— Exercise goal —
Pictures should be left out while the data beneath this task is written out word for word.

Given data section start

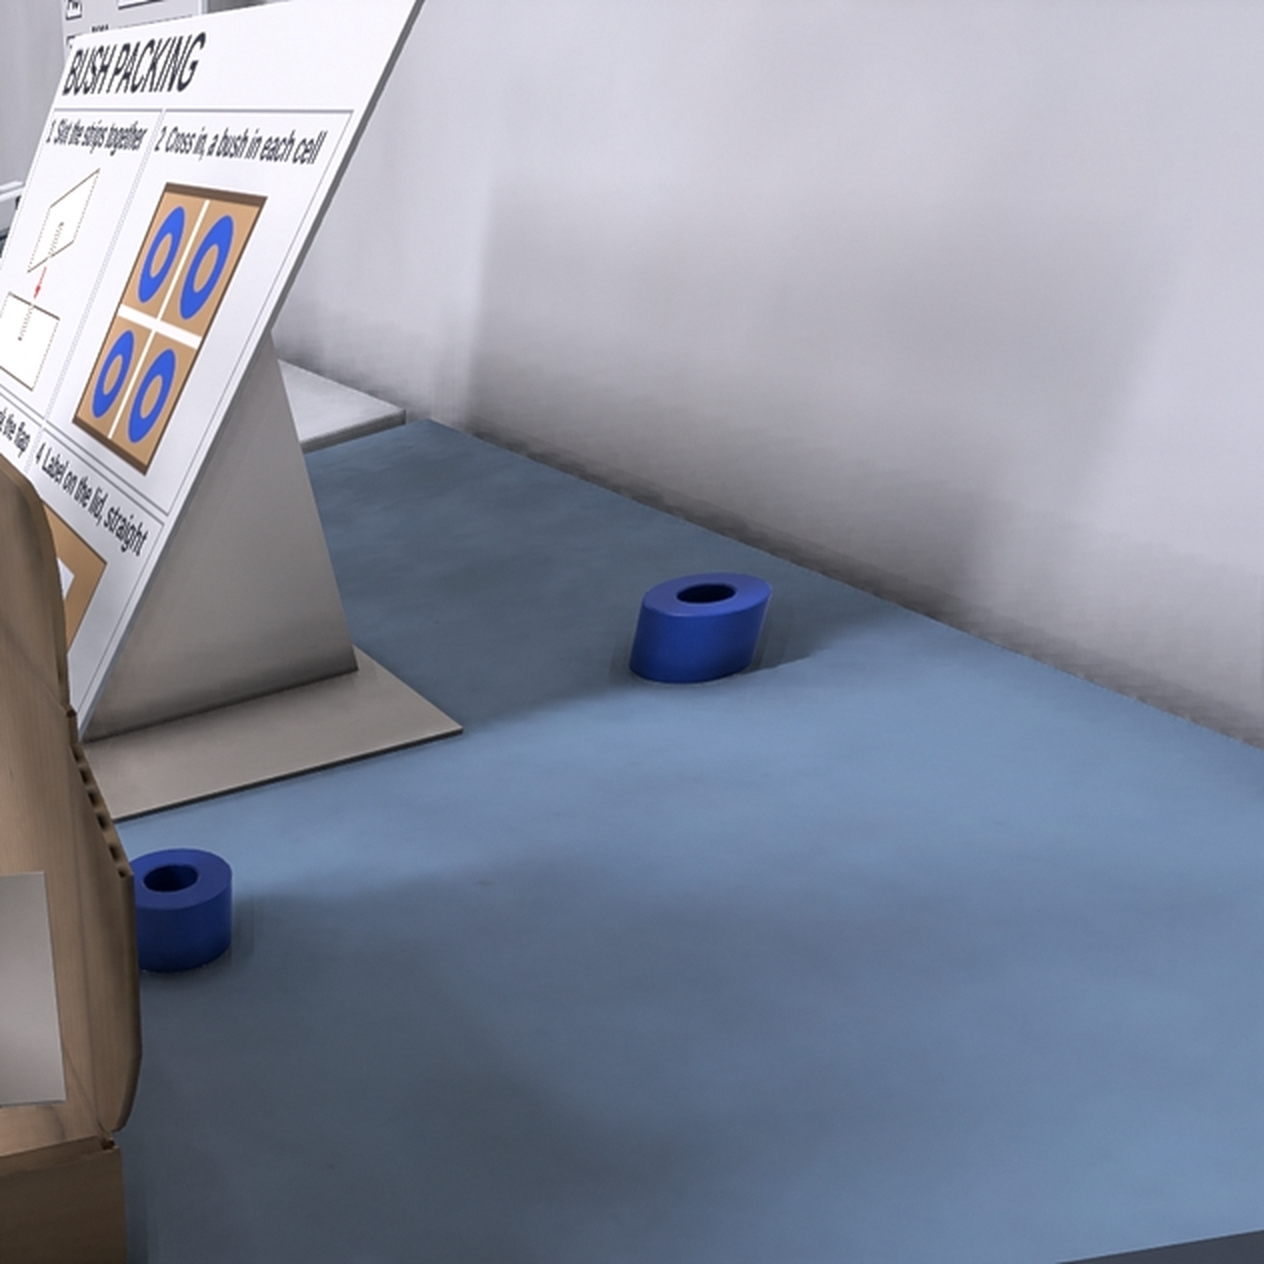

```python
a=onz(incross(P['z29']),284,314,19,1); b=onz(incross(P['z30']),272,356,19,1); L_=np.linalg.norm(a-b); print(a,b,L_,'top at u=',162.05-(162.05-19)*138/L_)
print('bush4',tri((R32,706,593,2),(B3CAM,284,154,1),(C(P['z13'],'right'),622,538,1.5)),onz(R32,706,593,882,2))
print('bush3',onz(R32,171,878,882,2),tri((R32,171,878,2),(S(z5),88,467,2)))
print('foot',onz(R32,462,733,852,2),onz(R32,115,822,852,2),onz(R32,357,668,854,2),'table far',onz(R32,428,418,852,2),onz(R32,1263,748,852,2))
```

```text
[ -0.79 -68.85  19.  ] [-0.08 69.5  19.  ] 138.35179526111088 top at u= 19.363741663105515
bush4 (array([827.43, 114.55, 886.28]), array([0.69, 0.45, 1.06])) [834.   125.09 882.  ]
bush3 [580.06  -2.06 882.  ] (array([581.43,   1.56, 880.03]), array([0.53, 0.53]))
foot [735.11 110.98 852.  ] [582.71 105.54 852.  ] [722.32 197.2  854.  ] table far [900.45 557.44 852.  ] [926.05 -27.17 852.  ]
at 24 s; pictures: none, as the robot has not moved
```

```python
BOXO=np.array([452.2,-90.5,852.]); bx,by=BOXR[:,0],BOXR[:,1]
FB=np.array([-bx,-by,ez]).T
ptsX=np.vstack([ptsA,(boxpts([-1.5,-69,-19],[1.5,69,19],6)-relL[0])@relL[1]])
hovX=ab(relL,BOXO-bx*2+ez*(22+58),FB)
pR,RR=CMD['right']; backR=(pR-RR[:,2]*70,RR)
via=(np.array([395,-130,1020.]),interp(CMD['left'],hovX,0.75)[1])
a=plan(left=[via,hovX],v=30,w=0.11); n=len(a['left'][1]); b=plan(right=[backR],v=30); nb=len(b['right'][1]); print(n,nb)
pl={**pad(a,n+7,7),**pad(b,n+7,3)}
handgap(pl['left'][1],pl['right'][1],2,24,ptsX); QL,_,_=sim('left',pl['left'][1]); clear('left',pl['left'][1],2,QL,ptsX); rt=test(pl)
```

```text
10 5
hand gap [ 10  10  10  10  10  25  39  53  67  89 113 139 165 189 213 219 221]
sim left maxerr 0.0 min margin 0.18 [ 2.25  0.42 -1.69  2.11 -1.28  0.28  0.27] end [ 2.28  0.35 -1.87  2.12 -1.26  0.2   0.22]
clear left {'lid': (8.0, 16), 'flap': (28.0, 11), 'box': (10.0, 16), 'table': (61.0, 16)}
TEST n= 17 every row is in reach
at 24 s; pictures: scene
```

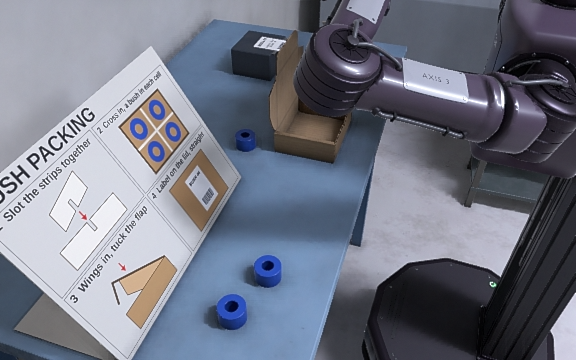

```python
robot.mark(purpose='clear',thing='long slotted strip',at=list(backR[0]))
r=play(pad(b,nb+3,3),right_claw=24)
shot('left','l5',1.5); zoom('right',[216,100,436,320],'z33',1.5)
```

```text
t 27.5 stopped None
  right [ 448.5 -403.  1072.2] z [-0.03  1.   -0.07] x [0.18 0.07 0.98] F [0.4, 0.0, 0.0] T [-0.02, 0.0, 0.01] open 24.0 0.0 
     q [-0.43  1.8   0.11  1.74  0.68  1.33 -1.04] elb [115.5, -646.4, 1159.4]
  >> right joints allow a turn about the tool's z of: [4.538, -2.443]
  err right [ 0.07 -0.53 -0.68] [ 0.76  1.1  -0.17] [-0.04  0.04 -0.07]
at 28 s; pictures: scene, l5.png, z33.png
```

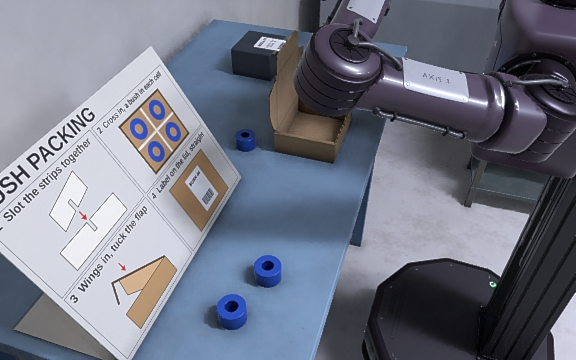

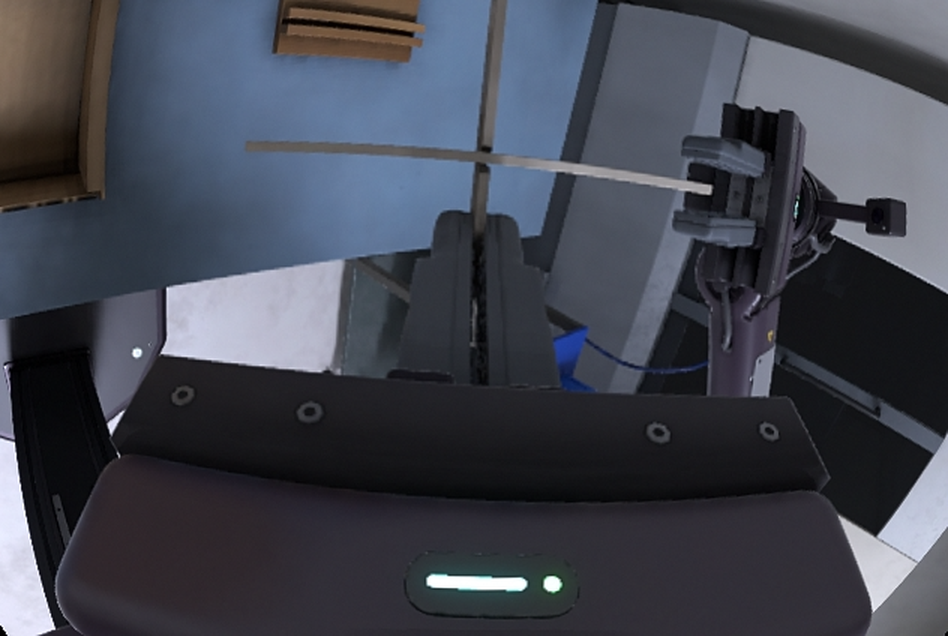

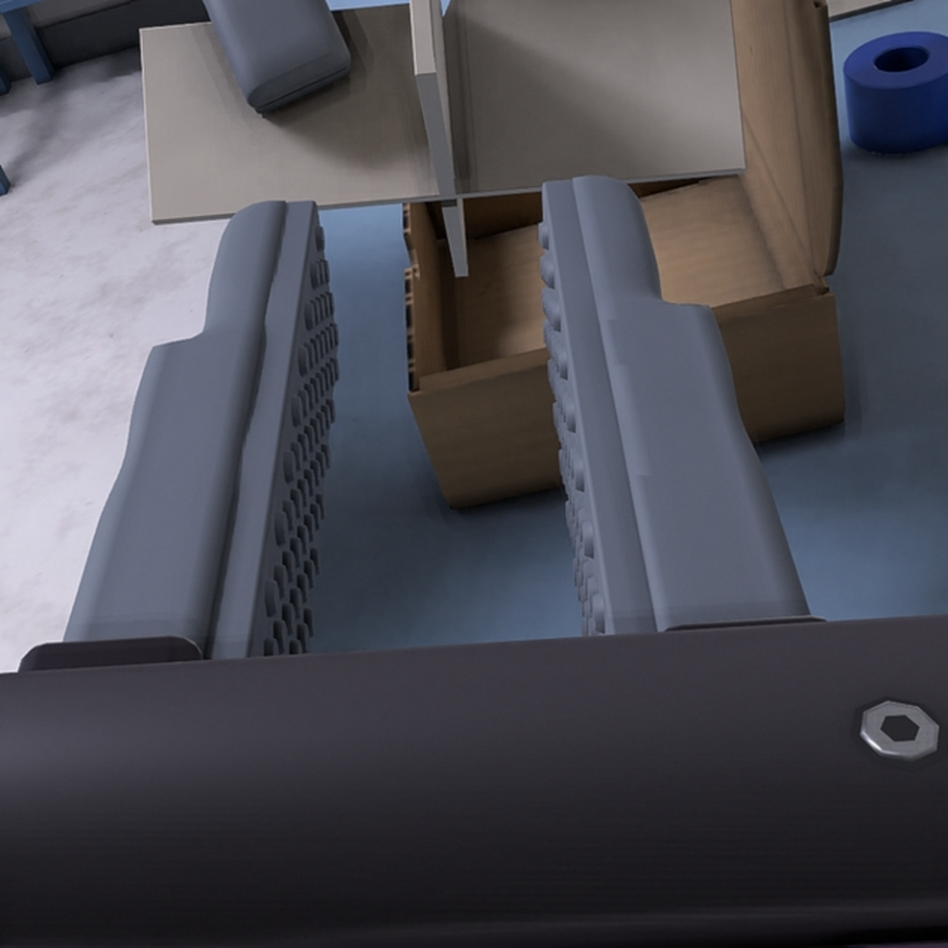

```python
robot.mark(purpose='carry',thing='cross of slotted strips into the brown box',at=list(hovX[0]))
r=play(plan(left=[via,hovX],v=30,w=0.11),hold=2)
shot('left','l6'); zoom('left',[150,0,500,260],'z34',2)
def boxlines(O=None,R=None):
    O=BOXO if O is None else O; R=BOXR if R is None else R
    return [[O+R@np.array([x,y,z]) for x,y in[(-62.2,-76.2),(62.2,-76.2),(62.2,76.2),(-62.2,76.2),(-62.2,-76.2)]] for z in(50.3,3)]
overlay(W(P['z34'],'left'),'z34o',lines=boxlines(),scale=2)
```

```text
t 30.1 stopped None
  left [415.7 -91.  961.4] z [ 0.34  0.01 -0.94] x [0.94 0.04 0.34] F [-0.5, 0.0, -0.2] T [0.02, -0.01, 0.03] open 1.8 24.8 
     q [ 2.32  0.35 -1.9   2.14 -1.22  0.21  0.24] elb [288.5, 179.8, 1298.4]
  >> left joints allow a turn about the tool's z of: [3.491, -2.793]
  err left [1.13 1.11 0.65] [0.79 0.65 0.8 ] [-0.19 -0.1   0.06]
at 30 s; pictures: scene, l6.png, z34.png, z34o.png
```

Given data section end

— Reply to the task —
```python
a=onz(incross(P['z29']),284,314,19,1); b=onz(incross(P['z30']),272,356,19,1); L_=np.linalg.norm(a-b); print(a,b,L_,'top at u=',162.05-(162.05-19)*138/L_)
print('bush4',tri((R32,706,593,2),(B3CAM,284,154,1),(C(P['z13'],'right'),622,538,1.5)),onz(R32,706,593,882,2))
print('bush3',onz(R32,171,878,882,2),tri((R32,171,878,2),(S(z5),88,467,2)))
print('foot',onz(R32,462,733,852,2),onz(R32,115,822,852,2),onz(R32,357,668,854,2),'table far',onz(R32,428,418,852,2),onz(R32,1263,748,852,2))
```

```text
[ -0.79 -68.85  19.  ] [-0.08 69.5  19.  ] 138.35179526111088 top at u= 19.363741663105515
bush4 (array([827.43, 114.55, 886.28]), array([0.69, 0.45, 1.06])) [834.   125.09 882.  ]
bush3 [580.06  -2.06 882.  ] (array([581.43,   1.56, 880.03]), array([0.53, 0.53]))
foot [735.11 110.98 852.  ] [582.71 105.54 852.  ] [722.32 197.2  854.  ] table far [900.45 557.44 852.  ] [926.05 -27.17 852.  ]
at 24 s; pictures: none, as the robot has not moved
```

```python
BOXO=np.array([452.2,-90.5,852.]); bx,by=BOXR[:,0],BOXR[:,1]
FB=np.array([-bx,-by,ez]).T
ptsX=np.vstack([ptsA,(boxpts([-1.5,-69,-19],[1.5,69,19],6)-relL[0])@relL[1]])
hovX=ab(relL,BOXO-bx*2+ez*(22+58),FB)
pR,RR=CMD['right']; backR=(pR-RR[:,2]*70,RR)
via=(np.array([395,-130,1020.]),interp(CMD['left'],hovX,0.75)[1])
a=plan(left=[via,hovX],v=30,w=0.11); n=len(a['left'][1]); b=plan(right=[backR],v=30); nb=len(b['right'][1]); print(n,nb)
pl={**pad(a,n+7,7),**pad(b,n+7,3)}
handgap(pl['left'][1],pl['right'][1],2,24,ptsX); QL,_,_=sim('left',pl['left'][1]); clear('left',pl['left'][1],2,QL,ptsX); rt=test(pl)
```

```text
10 5
hand gap [ 10  10  10  10  10  25  39  53  67  89 113 139 165 189 213 219 221]
sim left maxerr 0.0 min margin 0.18 [ 2.25  0.42 -1.69  2.11 -1.28  0.28  0.27] end [ 2.28  0.35 -1.87  2.12 -1.26  0.2   0.22]
clear left {'lid': (8.0, 16), 'flap': (28.0, 11), 'box': (10.0, 16), 'table': (61.0, 16)}
TEST n= 17 every row is in reach
at 24 s; pictures: scene
```


```python
robot.mark(purpose='clear',thing='long slotted strip',at=list(backR[0]))
r=play(pad(b,nb+3,3),right_claw=24)
shot('left','l5',1.5); zoom('right',[216,100,436,320],'z33',1.5)
```

```text
t 27.5 stopped None
  right [ 448.5 -403.  1072.2] z [-0.03  1.   -0.07] x [0.18 0.07 0.98] F [0.4, 0.0, 0.0] T [-0.02, 0.0, 0.01] open 24.0 0.0 
     q [-0.43  1.8   0.11  1.74  0.68  1.33 -1.04] elb [115.5, -646.4, 1159.4]
  >> right joints allow a turn about the tool's z of: [4.538, -2.443]
  err right [ 0.07 -0.53 -0.68] [ 0.76  1.1  -0.17] [-0.04  0.04 -0.07]
at 28 s; pictures: scene, l5.png, z33.png
```




```python
robot.mark(purpose='carry',thing='cross of slotted strips into the brown box',at=list(hovX[0]))
r=play(plan(left=[via,hovX],v=30,w=0.11),hold=2)
shot('left','l6'); zoom('left',[150,0,500,260],'z34',2)
def boxlines(O=None,R=None):
    O=BOXO if O is None else O; R=BOXR if R is None else R
    return [[O+R@np.array([x,y,z]) for x,y in[(-62.2,-76.2),(62.2,-76.2),(62.2,76.2),(-62.2,76.2),(-62.2,-76.2)]] for z in(50.3,3)]
overlay(W(P['z34'],'left'),'z34o',lines=boxlines(),scale=2)
```

```text
t 30.1 stopped None
  left [415.7 -91.  961.4] z [ 0.34  0.01 -0.94] x [0.94 0.04 0.34] F [-0.5, 0.0, -0.2] T [0.02, -0.01, 0.03] open 1.8 24.8 
     q [ 2.32  0.35 -1.9   2.14 -1.22  0.21  0.24] elb [288.5, 179.8, 1298.4]
  >> left joints allow a turn about the tool's z of: [3.491, -2.793]
  err left [1.13 1.11 0.65] [0.79 0.65 0.8 ] [-0.19 -0.1   0.06]
at 30 s; pictures: scene, l6.png, z34.png, z34o.png
```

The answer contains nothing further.